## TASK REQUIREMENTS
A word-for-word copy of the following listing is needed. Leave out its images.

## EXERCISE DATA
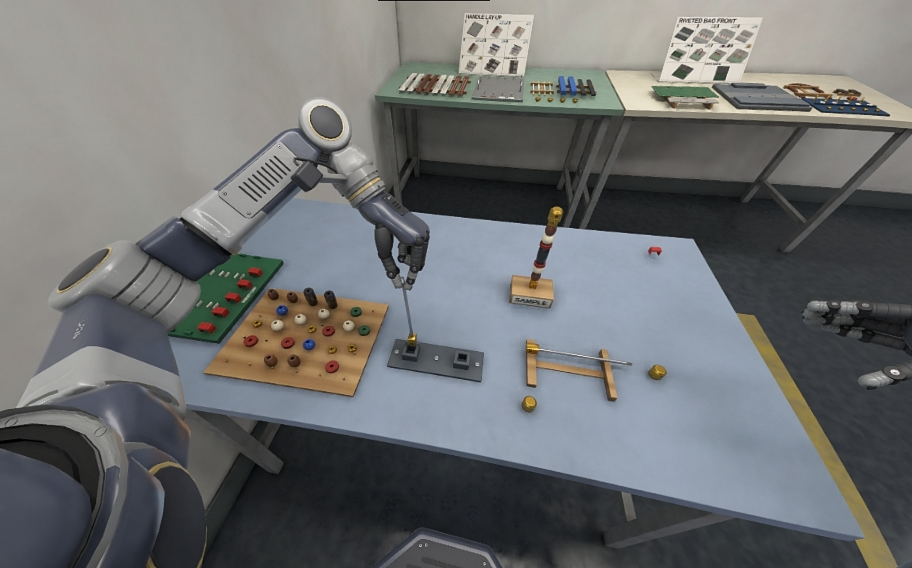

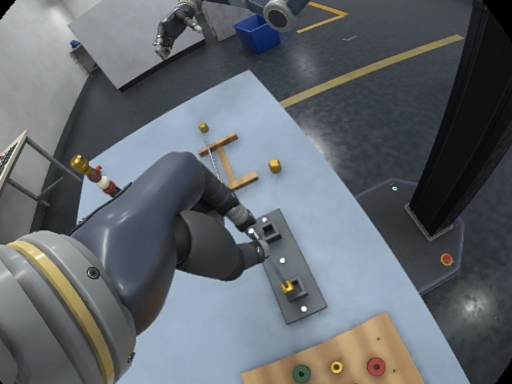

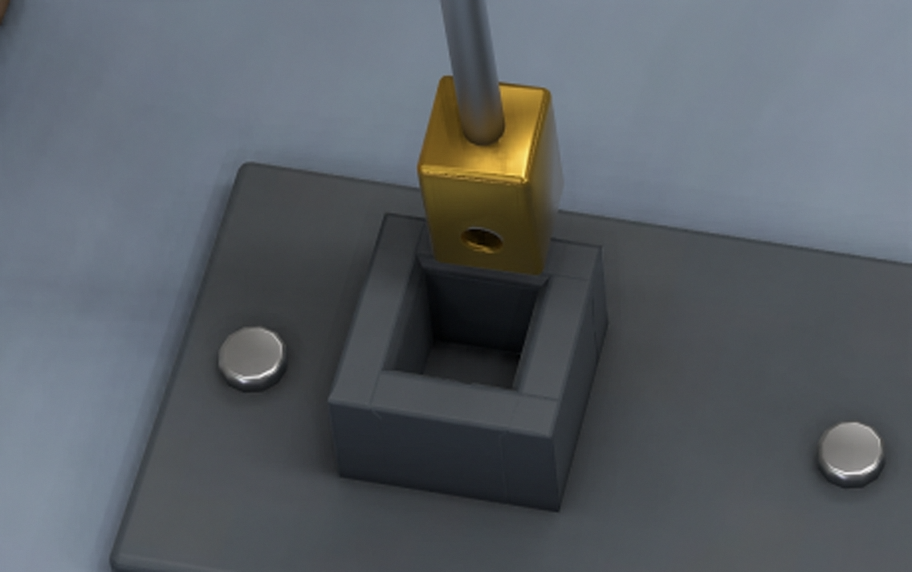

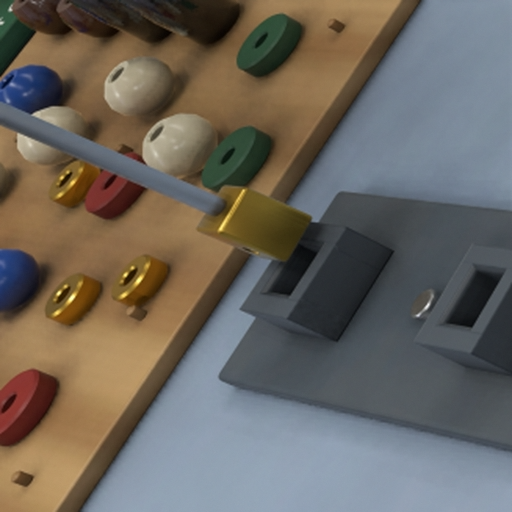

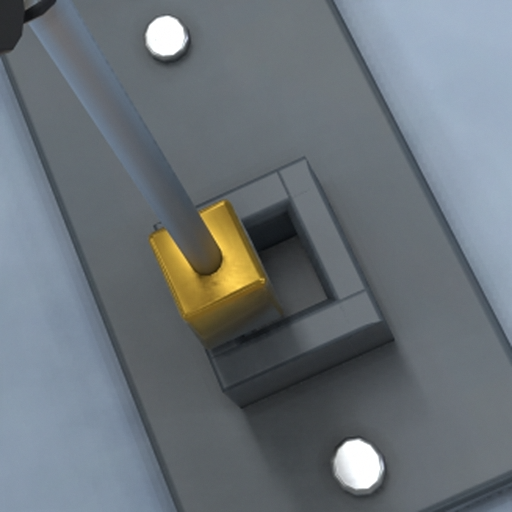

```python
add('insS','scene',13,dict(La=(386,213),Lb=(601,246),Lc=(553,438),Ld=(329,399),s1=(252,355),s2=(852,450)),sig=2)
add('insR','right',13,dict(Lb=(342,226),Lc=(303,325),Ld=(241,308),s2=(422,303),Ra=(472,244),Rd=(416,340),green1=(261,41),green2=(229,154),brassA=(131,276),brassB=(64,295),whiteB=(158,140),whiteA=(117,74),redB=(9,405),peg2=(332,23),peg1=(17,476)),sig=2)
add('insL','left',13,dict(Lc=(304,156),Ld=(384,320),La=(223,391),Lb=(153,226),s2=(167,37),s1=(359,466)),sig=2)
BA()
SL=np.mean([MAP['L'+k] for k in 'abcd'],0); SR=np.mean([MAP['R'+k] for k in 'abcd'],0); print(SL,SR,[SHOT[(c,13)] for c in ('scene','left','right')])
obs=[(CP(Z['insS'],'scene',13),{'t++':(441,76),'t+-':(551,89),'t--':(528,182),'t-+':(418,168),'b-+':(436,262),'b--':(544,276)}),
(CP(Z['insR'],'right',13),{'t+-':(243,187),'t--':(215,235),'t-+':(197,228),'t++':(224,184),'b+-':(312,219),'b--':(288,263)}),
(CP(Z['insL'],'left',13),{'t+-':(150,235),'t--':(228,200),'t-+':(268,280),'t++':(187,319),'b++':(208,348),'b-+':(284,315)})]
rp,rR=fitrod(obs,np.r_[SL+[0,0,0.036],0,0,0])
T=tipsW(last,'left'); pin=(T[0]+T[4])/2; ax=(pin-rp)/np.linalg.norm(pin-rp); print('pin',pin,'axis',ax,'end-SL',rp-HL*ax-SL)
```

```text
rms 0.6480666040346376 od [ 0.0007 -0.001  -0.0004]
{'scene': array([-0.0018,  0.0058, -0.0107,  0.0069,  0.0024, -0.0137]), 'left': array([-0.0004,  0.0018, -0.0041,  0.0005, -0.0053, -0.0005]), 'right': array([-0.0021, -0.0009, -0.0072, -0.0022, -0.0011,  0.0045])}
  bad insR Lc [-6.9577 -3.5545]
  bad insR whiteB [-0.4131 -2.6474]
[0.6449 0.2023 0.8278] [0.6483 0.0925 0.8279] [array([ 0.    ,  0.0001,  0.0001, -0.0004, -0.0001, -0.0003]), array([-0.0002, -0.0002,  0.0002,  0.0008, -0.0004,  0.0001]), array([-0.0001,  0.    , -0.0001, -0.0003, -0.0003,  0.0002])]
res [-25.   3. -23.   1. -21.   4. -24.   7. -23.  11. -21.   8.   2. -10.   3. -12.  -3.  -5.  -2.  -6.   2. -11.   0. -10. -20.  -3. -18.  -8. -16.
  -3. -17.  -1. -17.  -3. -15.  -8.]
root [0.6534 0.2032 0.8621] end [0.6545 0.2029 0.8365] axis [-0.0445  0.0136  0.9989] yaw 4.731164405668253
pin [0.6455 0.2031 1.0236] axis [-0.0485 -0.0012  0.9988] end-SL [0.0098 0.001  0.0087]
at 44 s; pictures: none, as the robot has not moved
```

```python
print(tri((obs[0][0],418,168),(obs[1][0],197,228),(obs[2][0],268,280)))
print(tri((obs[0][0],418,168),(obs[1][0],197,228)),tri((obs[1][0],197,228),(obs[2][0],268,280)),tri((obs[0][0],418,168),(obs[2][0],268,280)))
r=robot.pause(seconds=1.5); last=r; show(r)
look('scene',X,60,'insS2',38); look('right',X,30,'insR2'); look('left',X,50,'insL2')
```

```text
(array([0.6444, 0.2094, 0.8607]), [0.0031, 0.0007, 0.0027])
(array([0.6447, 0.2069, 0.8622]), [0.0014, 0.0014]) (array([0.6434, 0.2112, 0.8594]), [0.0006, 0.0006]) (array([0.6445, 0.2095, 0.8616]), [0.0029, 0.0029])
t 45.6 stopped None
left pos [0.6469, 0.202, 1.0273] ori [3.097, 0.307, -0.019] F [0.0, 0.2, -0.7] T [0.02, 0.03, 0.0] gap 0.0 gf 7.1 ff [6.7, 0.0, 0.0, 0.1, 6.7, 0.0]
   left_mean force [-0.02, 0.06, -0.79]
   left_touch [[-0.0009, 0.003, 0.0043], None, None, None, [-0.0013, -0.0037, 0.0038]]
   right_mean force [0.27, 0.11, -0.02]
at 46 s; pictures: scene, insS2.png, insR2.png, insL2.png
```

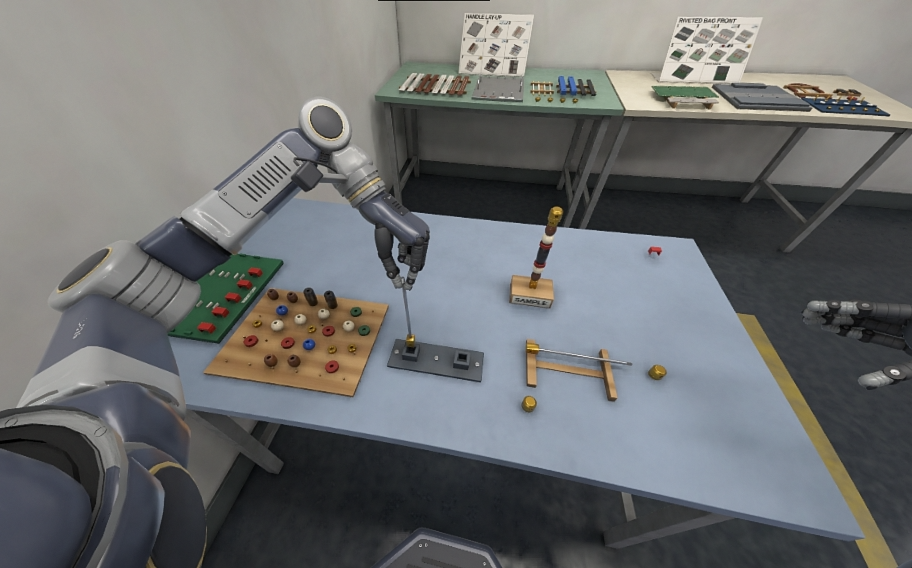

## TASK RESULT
```python
add('insS','scene',13,dict(La=(386,213),Lb=(601,246),Lc=(553,438),Ld=(329,399),s1=(252,355),s2=(852,450)),sig=2)
add('insR','right',13,dict(Lb=(342,226),Lc=(303,325),Ld=(241,308),s2=(422,303),Ra=(472,244),Rd=(416,340),green1=(261,41),green2=(229,154),brassA=(131,276),brassB=(64,295),whiteB=(158,140),whiteA=(117,74),redB=(9,405),peg2=(332,23),peg1=(17,476)),sig=2)
add('insL','left',13,dict(Lc=(304,156),Ld=(384,320),La=(223,391),Lb=(153,226),s2=(167,37),s1=(359,466)),sig=2)
BA()
SL=np.mean([MAP['L'+k] for k in 'abcd'],0); SR=np.mean([MAP['R'+k] for k in 'abcd'],0); print(SL,SR,[SHOT[(c,13)] for c in ('scene','left','right')])
obs=[(CP(Z['insS'],'scene',13),{'t++':(441,76),'t+-':(551,89),'t--':(528,182),'t-+':(418,168),'b-+':(436,262),'b--':(544,276)}),
(CP(Z['insR'],'right',13),{'t+-':(243,187),'t--':(215,235),'t-+':(197,228),'t++':(224,184),'b+-':(312,219),'b--':(288,263)}),
(CP(Z['insL'],'left',13),{'t+-':(150,235),'t--':(228,200),'t-+':(268,280),'t++':(187,319),'b++':(208,348),'b-+':(284,315)})]
rp,rR=fitrod(obs,np.r_[SL+[0,0,0.036],0,0,0])
T=tipsW(last,'left'); pin=(T[0]+T[4])/2; ax=(pin-rp)/np.linalg.norm(pin-rp); print('pin',pin,'axis',ax,'end-SL',rp-HL*ax-SL)
```

```text
rms 0.6480666040346376 od [ 0.0007 -0.001  -0.0004]
{'scene': array([-0.0018,  0.0058, -0.0107,  0.0069,  0.0024, -0.0137]), 'left': array([-0.0004,  0.0018, -0.0041,  0.0005, -0.0053, -0.0005]), 'right': array([-0.0021, -0.0009, -0.0072, -0.0022, -0.0011,  0.0045])}
  bad insR Lc [-6.9577 -3.5545]
  bad insR whiteB [-0.4131 -2.6474]
[0.6449 0.2023 0.8278] [0.6483 0.0925 0.8279] [array([ 0.    ,  0.0001,  0.0001, -0.0004, -0.0001, -0.0003]), array([-0.0002, -0.0002,  0.0002,  0.0008, -0.0004,  0.0001]), array([-0.0001,  0.    , -0.0001, -0.0003, -0.0003,  0.0002])]
res [-25.   3. -23.   1. -21.   4. -24.   7. -23.  11. -21.   8.   2. -10.   3. -12.  -3.  -5.  -2.  -6.   2. -11.   0. -10. -20.  -3. -18.  -8. -16.
  -3. -17.  -1. -17.  -3. -15.  -8.]
root [0.6534 0.2032 0.8621] end [0.6545 0.2029 0.8365] axis [-0.0445  0.0136  0.9989] yaw 4.731164405668253
pin [0.6455 0.2031 1.0236] axis [-0.0485 -0.0012  0.9988] end-SL [0.0098 0.001  0.0087]
at 44 s; pictures: none, as the robot has not moved
```

```python
print(tri((obs[0][0],418,168),(obs[1][0],197,228),(obs[2][0],268,280)))
print(tri((obs[0][0],418,168),(obs[1][0],197,228)),tri((obs[1][0],197,228),(obs[2][0],268,280)),tri((obs[0][0],418,168),(obs[2][0],268,280)))
r=robot.pause(seconds=1.5); last=r; show(r)
look('scene',X,60,'insS2',38); look('right',X,30,'insR2'); look('left',X,50,'insL2')
```

```text
(array([0.6444, 0.2094, 0.8607]), [0.0031, 0.0007, 0.0027])
(array([0.6447, 0.2069, 0.8622]), [0.0014, 0.0014]) (array([0.6434, 0.2112, 0.8594]), [0.0006, 0.0006]) (array([0.6445, 0.2095, 0.8616]), [0.0029, 0.0029])
t 45.6 stopped None
left pos [0.6469, 0.202, 1.0273] ori [3.097, 0.307, -0.019] F [0.0, 0.2, -0.7] T [0.02, 0.03, 0.0] gap 0.0 gf 7.1 ff [6.7, 0.0, 0.0, 0.1, 6.7, 0.0]
   left_mean force [-0.02, 0.06, -0.79]
   left_touch [[-0.0009, 0.003, 0.0043], None, None, None, [-0.0013, -0.0037, 0.0038]]
   right_mean force [0.27, 0.11, -0.02]
at 46 s; pictures: scene, insS2.png, insR2.png, insL2.png
```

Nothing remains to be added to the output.